The study by Wolfgang found that “Of the 185 subjects arrested as adults, 138 had a previous juvenile arrest as well”. In addition, the study found that, “ Most juvenile offenders (61%) avoid the stigma of arrest upon reaching adulthood; this finding is especially true for those with only one or two official offences before 18, 72% had no further arrests as adults” The study shows that if a at the young age the rates of engaging to criminal activities is low, there is a likely hood of changing for the better at adult hood (Wolfgang, 1972). The opposite can therefore be taken as true that for those exposed to a lot of criminal activities at juvenile stage, are likely to be victims of criminal activities at adulthood. The percentage of chronic delinquents was 54% which was much higher that than one-time delinquents. It can therefore be said that criminology in delinquents is a repetitive character that can develop to criminal behavior at adulthood (Wolfgang, 1972).

The study by Glueck and Eleanor claim that prospective delinquents start criminal behavior in their early years and can be identified as early as when they are six years old. If they are not contained at the early stages, they tend to repeat the criminal activities in their early stages of development and at adult hood. Little efforts influence of work life, marriage life has little efforts to change the behavior of crime (Glueck & Glueck, 1950).

Most of the adult criminals have a criminal record spanning back to their early years as juveniles. The act of criminology does not just develop all of a sudden at adulthood (Glueck $ Glueck, 1950). At adult stage, a person has already developed and engaged in most of social developmental activities but those with a trajectory of criminal activities are likely to continue with their crimes. They many occurrences of being in and out of jail do not always work to efficiently correct their character rather harden them and make them even better schemed crimes.

Most of the many criminal reports in the U.S. have been attached to gangs that were made many years back as childhood gangs. The number of juvenile gangs has continued to increase compared to the early years. This is attributed to the emerging forms of carefree lifestyles by the parents on their children with very little influence of the correctional institutions in curbing the character of the young. The in and out routine of the juveniles to correctional institutions have been associated with hardening of the juveniles and mastery of the criminal activities making them to grow into more serious criminals.

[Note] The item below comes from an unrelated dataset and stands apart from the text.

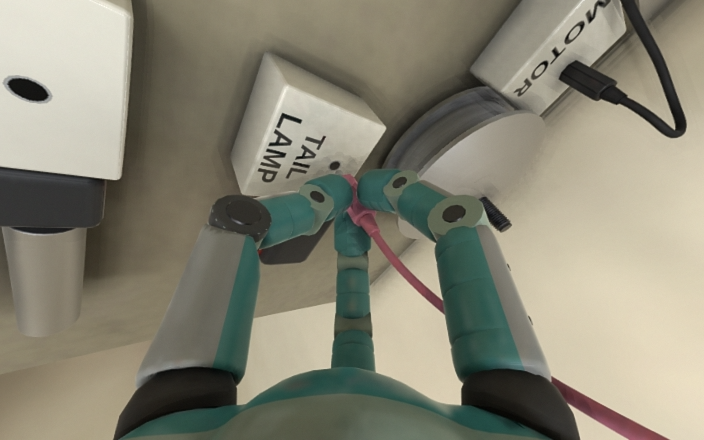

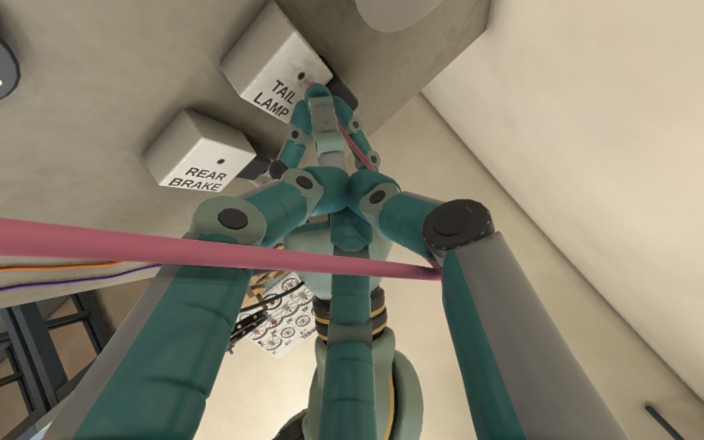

In summary, once the young develop criminal character, they are likely to propagate this character to old age. Efforts to correct them during their growth do not always make them to change their criminal behavior. Transitions in their lives last for only short while but events likely to involve one to crime may have devastating effects that span to adulthood. Many criminal adults have records of criminology where efforts to curb them have not been successful. They definitely end up forming larger gangs and carrying out expertise crimes.


McC, F. H. (1951). Unravelling juvenile delinquency. by sheldon and eleanor glueck. the commonwealth fund. 1950. [london: Oxford university press. 1951. xv and 385 pp. and (index) 11 pp. £2.]. The Cambridge Law Journal, 11(1), 168-169.

Sampson, R., & Laub, J. (1990). Crime and Deviance over the Life Course: The Salience of Adult Social Bonds. American Sociological Review, 55(5), 609-627.

Wolfgang, M. E. (1972). Delinquency in two birth cohorts. The American Behavioral Scientist (Pre-1986), 27(1), 75.